BeritaBerita Masyarakat AdatKasusOpiniPangan

Peladang Takkan Mati Terbakar Akibat Apinya Sendiri: Ladang Berpindah, Kebakaran Hutan dan Kriminalisasi

oleh Bima Satria Putra.

Berladang. Orang Dayak Ngaju menyebutnya malan. Dalam berladang, sebidang tanah hanya diolah untuk sementara, biasanya dibuka dengan dibakar, kemudian ditinggalkan dan kembali ke vegetasi alaminya. Saat ditinggal, pengolahnya akan pindah ke sebidang tanah lain untuk musim tanam berikutnya dan mungkin baru akan kembali ke bidang tanah semula beberapa tahun kemudian. Lahan yang lama dibiarkan liar, atau dipulihkan.

Terdapat kisaran waktu yang berbeda-beda tentang awal praktik ladang berpindah di Kalimantan. Sellato memperkirakan bahwa praktik perladangan berpindah yang dilakukan suku Dayak saat ini sudah ada sejak, paling tidak, dua abad yang lalu. Sementara itu, Mering menyatakan bahwa cara bercocok tanam yang beragam di berbagai wilayah di Kalimantan diketahui sudah dilakukan sejak 6000 tahun SM (Siahaya, 2015).

Peladang Dayak Membakar Lahan di Kapuas Hulu, Kalimantan Barat (Sumber: Dokumentasi Proyek Suku Api).
Peladang Dayak Membakar Lahan di Kapuas Hulu, Kalimantan Barat (Sumber: Dokumentasi Proyek Suku Api).

Ladang berpindah merupakan perwujudan dari adaptasi manusia terhadap ekosistemnya. Jika kondisi geologis Jawa membuat tanah erosi hasil vulkanik yang kaya dengan unsur hara cocok dengan jenis pertanian ekstensif seperti sawah, beda cerita dengan Kalimantan. Di sini, abu dan arang sisa membakar lahan itulah yang bermanfaat untuk menyuburkan lahan. Oleh karena itu, tidak adil untuk memandang ladang berpindah sebagai teknik pertanian yang tertinggal, tidak produktif, dan primitif. Ladang berpindah adalah kearifan lokal, tidak hanya karena menjadi ciri khas budaya dari penduduk setempat, tetapi juga kebajikan pendudukan setempat yang paling tahu tentang yang sesuai dengan kebutuhan dan keadaan di tempat mereka sendiri.

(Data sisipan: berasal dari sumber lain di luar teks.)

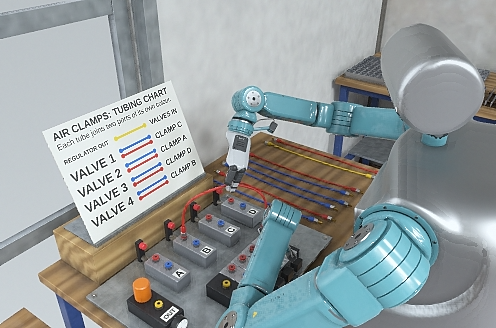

Sayang kenyataannya tidak selalu berjalan demikian sebab kebijakan pemerintah dan kearifan lokal sering berlawanan satu sama lain. Terbutakan oleh kemilau swasembada beras tahun 80’an, pemerintahan Suharto menjalankan Mega Rice Project (MRP) yang dimulai pada tahun 1995 di Kalimantan Tengah. Saat itu, satu juta hektar sawah yang setara dengan luas dua Pulau Bali dibuka dengan mengeringkan lahan gambut. Seratus ribu transmigran dari Jawa dan Bali juga didatangkan untuk mengolah lahan yang baru dibuka tersebut. Akan tetapi, paradigma teknokratik Orde Baru terbukti terlalu pongah dan berakhir malapetaka. Tanah gambut yang miskin unsur hara terbukti terlalu keras dan tidak cocok untuk jenis penanaman padi dari Jawa-Bali. Pemerintah akhirnya menghentikan proyek tersebut dan yang tersisa adalah lahan gambut kering tandus yang setiap tahunnya terbakar dalam skala besar.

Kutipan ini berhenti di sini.